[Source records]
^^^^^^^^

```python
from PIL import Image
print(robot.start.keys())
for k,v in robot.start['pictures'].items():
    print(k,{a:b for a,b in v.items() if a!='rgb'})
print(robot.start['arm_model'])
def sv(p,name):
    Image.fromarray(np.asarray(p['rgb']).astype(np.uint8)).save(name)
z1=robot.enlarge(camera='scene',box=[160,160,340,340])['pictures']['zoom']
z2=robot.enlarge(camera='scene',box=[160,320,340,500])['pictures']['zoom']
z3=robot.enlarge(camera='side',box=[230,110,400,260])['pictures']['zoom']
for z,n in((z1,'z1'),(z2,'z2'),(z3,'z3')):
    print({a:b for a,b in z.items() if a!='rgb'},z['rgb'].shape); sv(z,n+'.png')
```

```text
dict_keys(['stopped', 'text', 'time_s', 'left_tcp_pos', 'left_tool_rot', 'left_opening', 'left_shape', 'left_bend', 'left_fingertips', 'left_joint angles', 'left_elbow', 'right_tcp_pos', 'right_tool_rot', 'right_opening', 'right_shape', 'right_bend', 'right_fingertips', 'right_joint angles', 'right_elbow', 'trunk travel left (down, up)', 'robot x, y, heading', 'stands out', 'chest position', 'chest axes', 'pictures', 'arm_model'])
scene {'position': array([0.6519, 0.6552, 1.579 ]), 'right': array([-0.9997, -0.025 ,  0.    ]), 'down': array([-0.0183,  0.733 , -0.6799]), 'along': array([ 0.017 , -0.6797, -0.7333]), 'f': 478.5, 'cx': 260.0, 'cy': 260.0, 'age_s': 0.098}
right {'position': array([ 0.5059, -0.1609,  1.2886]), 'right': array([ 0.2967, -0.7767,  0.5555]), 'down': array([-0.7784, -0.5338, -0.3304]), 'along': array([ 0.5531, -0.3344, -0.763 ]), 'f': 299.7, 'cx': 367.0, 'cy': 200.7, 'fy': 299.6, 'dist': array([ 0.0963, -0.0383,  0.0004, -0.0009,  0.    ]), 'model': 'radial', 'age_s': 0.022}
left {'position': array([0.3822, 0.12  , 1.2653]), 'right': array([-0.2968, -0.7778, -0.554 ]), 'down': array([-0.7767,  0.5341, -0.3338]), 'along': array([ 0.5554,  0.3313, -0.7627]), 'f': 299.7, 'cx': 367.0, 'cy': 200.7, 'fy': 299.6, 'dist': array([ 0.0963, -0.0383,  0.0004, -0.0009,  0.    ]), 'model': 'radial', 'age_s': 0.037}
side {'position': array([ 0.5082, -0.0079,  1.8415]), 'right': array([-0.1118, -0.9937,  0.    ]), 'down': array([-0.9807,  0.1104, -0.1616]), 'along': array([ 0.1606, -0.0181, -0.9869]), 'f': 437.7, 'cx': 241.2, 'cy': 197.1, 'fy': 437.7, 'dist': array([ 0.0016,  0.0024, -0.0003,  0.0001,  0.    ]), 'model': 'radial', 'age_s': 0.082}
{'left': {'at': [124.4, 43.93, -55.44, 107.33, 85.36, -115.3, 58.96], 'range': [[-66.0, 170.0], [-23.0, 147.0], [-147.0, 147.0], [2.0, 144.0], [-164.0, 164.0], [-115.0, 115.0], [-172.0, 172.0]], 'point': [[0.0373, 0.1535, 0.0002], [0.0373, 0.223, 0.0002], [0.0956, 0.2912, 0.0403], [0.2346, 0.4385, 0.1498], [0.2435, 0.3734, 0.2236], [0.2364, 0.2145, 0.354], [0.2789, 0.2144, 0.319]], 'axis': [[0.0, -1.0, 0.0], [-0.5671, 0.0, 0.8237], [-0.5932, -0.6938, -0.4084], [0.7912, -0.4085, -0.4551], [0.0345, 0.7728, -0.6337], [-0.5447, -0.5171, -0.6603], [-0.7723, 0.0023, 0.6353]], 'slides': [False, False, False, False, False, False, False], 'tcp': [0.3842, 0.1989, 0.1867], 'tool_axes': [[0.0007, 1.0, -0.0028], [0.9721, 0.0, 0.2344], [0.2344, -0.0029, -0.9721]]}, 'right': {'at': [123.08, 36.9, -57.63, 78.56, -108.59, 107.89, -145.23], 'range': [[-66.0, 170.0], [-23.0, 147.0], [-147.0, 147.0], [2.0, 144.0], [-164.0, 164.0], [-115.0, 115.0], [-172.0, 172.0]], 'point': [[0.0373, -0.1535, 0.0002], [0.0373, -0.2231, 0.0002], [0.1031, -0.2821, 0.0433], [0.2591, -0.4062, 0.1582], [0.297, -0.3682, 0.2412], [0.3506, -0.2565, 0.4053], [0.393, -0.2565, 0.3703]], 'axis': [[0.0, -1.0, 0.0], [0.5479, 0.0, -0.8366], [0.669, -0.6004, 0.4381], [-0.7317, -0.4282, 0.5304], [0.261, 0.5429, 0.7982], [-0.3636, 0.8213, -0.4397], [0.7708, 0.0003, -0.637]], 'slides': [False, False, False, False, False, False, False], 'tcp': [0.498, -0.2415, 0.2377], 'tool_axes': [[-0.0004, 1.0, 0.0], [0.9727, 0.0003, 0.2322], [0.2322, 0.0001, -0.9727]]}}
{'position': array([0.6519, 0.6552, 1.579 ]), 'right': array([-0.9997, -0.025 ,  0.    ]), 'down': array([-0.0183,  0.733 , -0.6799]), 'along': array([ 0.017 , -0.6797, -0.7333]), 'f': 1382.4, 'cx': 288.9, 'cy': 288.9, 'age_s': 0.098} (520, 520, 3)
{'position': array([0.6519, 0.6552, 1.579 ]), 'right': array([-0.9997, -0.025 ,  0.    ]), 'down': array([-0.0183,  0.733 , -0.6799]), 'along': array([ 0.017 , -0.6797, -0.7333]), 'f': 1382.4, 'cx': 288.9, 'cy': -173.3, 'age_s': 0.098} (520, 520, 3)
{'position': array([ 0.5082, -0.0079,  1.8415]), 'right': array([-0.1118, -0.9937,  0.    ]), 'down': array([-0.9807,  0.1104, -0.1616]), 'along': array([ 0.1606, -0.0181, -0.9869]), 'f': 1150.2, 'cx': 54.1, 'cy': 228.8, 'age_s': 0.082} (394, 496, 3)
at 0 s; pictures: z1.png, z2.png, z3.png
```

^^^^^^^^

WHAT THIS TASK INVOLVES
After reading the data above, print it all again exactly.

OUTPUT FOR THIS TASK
```python
from PIL import Image
print(robot.start.keys())
for k,v in robot.start['pictures'].items():
    print(k,{a:b for a,b in v.items() if a!='rgb'})
print(robot.start['arm_model'])
def sv(p,name):
    Image.fromarray(np.asarray(p['rgb']).astype(np.uint8)).save(name)
z1=robot.enlarge(camera='scene',box=[160,160,340,340])['pictures']['zoom']
z2=robot.enlarge(camera='scene',box=[160,320,340,500])['pictures']['zoom']
z3=robot.enlarge(camera='side',box=[230,110,400,260])['pictures']['zoom']
for z,n in((z1,'z1'),(z2,'z2'),(z3,'z3')):
    print({a:b for a,b in z.items() if a!='rgb'},z['rgb'].shape); sv(z,n+'.png')
```

```text
dict_keys(['stopped', 'text', 'time_s', 'left_tcp_pos', 'left_tool_rot', 'left_opening', 'left_shape', 'left_bend', 'left_fingertips', 'left_joint angles', 'left_elbow', 'right_tcp_pos', 'right_tool_rot', 'right_opening', 'right_shape', 'right_bend', 'right_fingertips', 'right_joint angles', 'right_elbow', 'trunk travel left (down, up)', 'robot x, y, heading', 'stands out', 'chest position', 'chest axes', 'pictures', 'arm_model'])
scene {'position': array([0.6519, 0.6552, 1.579 ]), 'right': array([-0.9997, -0.025 ,  0.    ]), 'down': array([-0.0183,  0.733 , -0.6799]), 'along': array([ 0.017 , -0.6797, -0.7333]), 'f': 478.5, 'cx': 260.0, 'cy': 260.0, 'age_s': 0.098}
right {'position': array([ 0.5059, -0.1609,  1.2886]), 'right': array([ 0.2967, -0.7767,  0.5555]), 'down': array([-0.7784, -0.5338, -0.3304]), 'along': array([ 0.5531, -0.3344, -0.763 ]), 'f': 299.7, 'cx': 367.0, 'cy': 200.7, 'fy': 299.6, 'dist': array([ 0.0963, -0.0383,  0.0004, -0.0009,  0.    ]), 'model': 'radial', 'age_s': 0.022}
left {'position': array([0.3822, 0.12  , 1.2653]), 'right': array([-0.2968, -0.7778, -0.554 ]), 'down': array([-0.7767,  0.5341, -0.3338]), 'along': array([ 0.5554,  0.3313, -0.7627]), 'f': 299.7, 'cx': 367.0, 'cy': 200.7, 'fy': 299.6, 'dist': array([ 0.0963, -0.0383,  0.0004, -0.0009,  0.    ]), 'model': 'radial', 'age_s': 0.037}
side {'position': array([ 0.5082, -0.0079,  1.8415]), 'right': array([-0.1118, -0.9937,  0.    ]), 'down': array([-0.9807,  0.1104, -0.1616]), 'along': array([ 0.1606, -0.0181, -0.9869]), 'f': 437.7, 'cx': 241.2, 'cy': 197.1, 'fy': 437.7, 'dist': array([ 0.0016,  0.0024, -0.0003,  0.0001,  0.    ]), 'model': 'radial', 'age_s': 0.082}
{'left': {'at': [124.4, 43.93, -55.44, 107.33, 85.36, -115.3, 58.96], 'range': [[-66.0, 170.0], [-23.0, 147.0], [-147.0, 147.0], [2.0, 144.0], [-164.0, 164.0], [-115.0, 115.0], [-172.0, 172.0]], 'point': [[0.0373, 0.1535, 0.0002], [0.0373, 0.223, 0.0002], [0.0956, 0.2912, 0.0403], [0.2346, 0.4385, 0.1498], [0.2435, 0.3734, 0.2236], [0.2364, 0.2145, 0.354], [0.2789, 0.2144, 0.319]], 'axis': [[0.0, -1.0, 0.0], [-0.5671, 0.0, 0.8237], [-0.5932, -0.6938, -0.4084], [0.7912, -0.4085, -0.4551], [0.0345, 0.7728, -0.6337], [-0.5447, -0.5171, -0.6603], [-0.7723, 0.0023, 0.6353]], 'slides': [False, False, False, False, False, False, False], 'tcp': [0.3842, 0.1989, 0.1867], 'tool_axes': [[0.0007, 1.0, -0.0028], [0.9721, 0.0, 0.2344], [0.2344, -0.0029, -0.9721]]}, 'right': {'at': [123.08, 36.9, -57.63, 78.56, -108.59, 107.89, -145.23], 'range': [[-66.0, 170.0], [-23.0, 147.0], [-147.0, 147.0], [2.0, 144.0], [-164.0, 164.0], [-115.0, 115.0], [-172.0, 172.0]], 'point': [[0.0373, -0.1535, 0.0002], [0.0373, -0.2231, 0.0002], [0.1031, -0.2821, 0.0433], [0.2591, -0.4062, 0.1582], [0.297, -0.3682, 0.2412], [0.3506, -0.2565, 0.4053], [0.393, -0.2565, 0.3703]], 'axis': [[0.0, -1.0, 0.0], [0.5479, 0.0, -0.8366], [0.669, -0.6004, 0.4381], [-0.7317, -0.4282, 0.5304], [0.261, 0.5429, 0.7982], [-0.3636, 0.8213, -0.4397], [0.7708, 0.0003, -0.637]], 'slides': [False, False, False, False, False, False, False], 'tcp': [0.498, -0.2415, 0.2377], 'tool_axes': [[-0.0004, 1.0, 0.0], [0.9727, 0.0003, 0.2322], [0.2322, 0.0001, -0.9727]]}}
{'position': array([0.6519, 0.6552, 1.579 ]), 'right': array([-0.9997, -0.025 ,  0.    ]), 'down': array([-0.0183,  0.733 , -0.6799]), 'along': array([ 0.017 , -0.6797, -0.7333]), 'f': 1382.4, 'cx': 288.9, 'cy': 288.9, 'age_s': 0.098} (520, 520, 3)
{'position': array([0.6519, 0.6552, 1.579 ]), 'right': array([-0.9997, -0.025 ,  0.    ]), 'down': array([-0.0183,  0.733 , -0.6799]), 'along': array([ 0.017 , -0.6797, -0.7333]), 'f': 1382.4, 'cx': 288.9, 'cy': -173.3, 'age_s': 0.098} (520, 520, 3)
{'position': array([ 0.5082, -0.0079,  1.8415]), 'right': array([-0.1118, -0.9937,  0.    ]), 'down': array([-0.9807,  0.1104, -0.1616]), 'along': array([ 0.1606, -0.0181, -0.9869]), 'f': 1150.2, 'cx': 54.1, 'cy': 228.8, 'age_s': 0.082} (394, 496, 3)
at 0 s; pictures: z1.png, z2.png, z3.png
```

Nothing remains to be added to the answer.